L’extrême défi, par son approche systémique ou intégrale, embrasse simultanément tous les acteurs (industrie, startup, laboratoire, collectivité, école, association, agence et ministère), les différentes temporalités (idéation, prototypage et expérimentation, industrialisation) et
tous les niveaux de complexité (de la recherche sur les tissus pouvant réaliser la fonction d’étanchéité, aux expérimentation de véhicules dans des territoires ruraux, en passant par la conception d’usines distribuées pour assembler les véhicules au plus près des utilisateurs, etc). Ce programme se veut inclusif en invitant toutes les parties prenantes intéressées à rejoindre et collaboratif en travaillant ensemble les principaux verrous et composants.
A l’image de ces deux jours au Musée, ce programme se développe comme un média permettant d’alimenter également des réflexions sur l’évolution de la Carte des Formations dans les lycées professionnels et les écoles d’enseignements supérieures (Rapport d'étape sur ce sujet). Des futures réalisations d'élèves seraient, par elles-mêmes, de parfaits moyens pour communiquer puisqu’elles présenteront à la fois l’aspect technique, mais aussi pédagogique, à la fois individuel et collectif. Et ces futurs métiers rendront possibles de nouvelles industries.
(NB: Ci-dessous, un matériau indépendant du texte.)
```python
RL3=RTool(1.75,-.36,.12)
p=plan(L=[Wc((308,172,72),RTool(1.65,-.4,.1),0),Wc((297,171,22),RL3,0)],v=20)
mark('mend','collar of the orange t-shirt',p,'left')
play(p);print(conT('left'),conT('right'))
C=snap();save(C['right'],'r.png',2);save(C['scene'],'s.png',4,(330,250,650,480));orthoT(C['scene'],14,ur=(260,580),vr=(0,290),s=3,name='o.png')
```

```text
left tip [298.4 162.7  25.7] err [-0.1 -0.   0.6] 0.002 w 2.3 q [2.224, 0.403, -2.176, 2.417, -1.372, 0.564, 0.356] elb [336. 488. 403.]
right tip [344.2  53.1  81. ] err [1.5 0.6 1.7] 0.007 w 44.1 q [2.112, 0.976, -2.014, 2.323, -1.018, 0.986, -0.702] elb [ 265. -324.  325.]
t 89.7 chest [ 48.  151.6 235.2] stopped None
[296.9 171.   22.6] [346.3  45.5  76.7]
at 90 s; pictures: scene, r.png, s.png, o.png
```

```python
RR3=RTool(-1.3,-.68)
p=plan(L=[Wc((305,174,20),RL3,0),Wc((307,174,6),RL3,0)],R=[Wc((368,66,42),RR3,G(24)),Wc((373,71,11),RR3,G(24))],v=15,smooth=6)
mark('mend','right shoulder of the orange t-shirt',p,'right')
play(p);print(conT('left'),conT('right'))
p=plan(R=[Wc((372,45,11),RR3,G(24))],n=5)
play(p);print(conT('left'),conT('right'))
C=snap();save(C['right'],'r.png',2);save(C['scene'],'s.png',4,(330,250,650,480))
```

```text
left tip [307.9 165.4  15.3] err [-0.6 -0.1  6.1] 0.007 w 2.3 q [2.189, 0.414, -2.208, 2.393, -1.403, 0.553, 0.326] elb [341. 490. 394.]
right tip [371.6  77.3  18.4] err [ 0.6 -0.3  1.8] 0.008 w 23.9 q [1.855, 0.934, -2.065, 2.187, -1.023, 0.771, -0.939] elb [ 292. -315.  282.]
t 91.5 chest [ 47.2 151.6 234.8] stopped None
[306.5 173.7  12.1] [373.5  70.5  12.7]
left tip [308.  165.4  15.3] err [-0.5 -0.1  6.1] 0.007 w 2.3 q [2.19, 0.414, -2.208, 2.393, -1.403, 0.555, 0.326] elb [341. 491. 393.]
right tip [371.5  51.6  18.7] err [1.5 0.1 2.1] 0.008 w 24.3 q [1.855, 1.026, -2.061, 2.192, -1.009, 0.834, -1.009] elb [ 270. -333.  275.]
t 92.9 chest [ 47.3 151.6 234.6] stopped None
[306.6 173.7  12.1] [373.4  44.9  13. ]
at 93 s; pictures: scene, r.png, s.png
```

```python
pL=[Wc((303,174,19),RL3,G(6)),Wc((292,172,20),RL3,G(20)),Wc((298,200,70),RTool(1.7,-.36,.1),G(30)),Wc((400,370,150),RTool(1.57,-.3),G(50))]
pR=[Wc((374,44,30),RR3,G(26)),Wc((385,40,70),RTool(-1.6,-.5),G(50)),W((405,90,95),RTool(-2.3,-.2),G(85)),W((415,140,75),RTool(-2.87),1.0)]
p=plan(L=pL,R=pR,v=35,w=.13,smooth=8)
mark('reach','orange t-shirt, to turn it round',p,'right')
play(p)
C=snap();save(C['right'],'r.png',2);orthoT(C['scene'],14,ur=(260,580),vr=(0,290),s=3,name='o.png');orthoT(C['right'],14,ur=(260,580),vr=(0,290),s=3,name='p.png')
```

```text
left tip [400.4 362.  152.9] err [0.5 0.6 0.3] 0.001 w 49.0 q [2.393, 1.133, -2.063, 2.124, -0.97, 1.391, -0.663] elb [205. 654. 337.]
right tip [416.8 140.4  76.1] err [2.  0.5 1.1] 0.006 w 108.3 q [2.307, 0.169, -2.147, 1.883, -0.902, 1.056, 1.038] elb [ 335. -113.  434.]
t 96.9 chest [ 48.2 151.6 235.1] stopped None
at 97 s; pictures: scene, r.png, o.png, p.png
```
Quand des enfants découvrent au Musée ces véhicules, les essayent, ils projettent de nouvelles options de mobilités quotidiennes pour eux et leurs parents. Ils pourront ensuite les recroiser dans leur école pour apprendre l’énergie ou la géométrie puis à la fête du quartier pour transporter du matériel, ou encore dans leur rue comme véhicule municipal. A leur échelle, ces prototypes deviennent également des médias pour échanger entre utilisateurs, concepteurs et aménageurs pour re-concevoir simultanément les véhicules, aménagements, temporalités quotidiennes, programmes pédagogiques, métiers et industries.
Annoncée et tant recherchée, la réindustrialisation passe assurément par les musées pour mieux se nourrir des forces créatrices de nos précédents succès mais aussi comme des lieux de médiation, de dialogue et de construction de réalités tangibles, crédibles et souhaitables.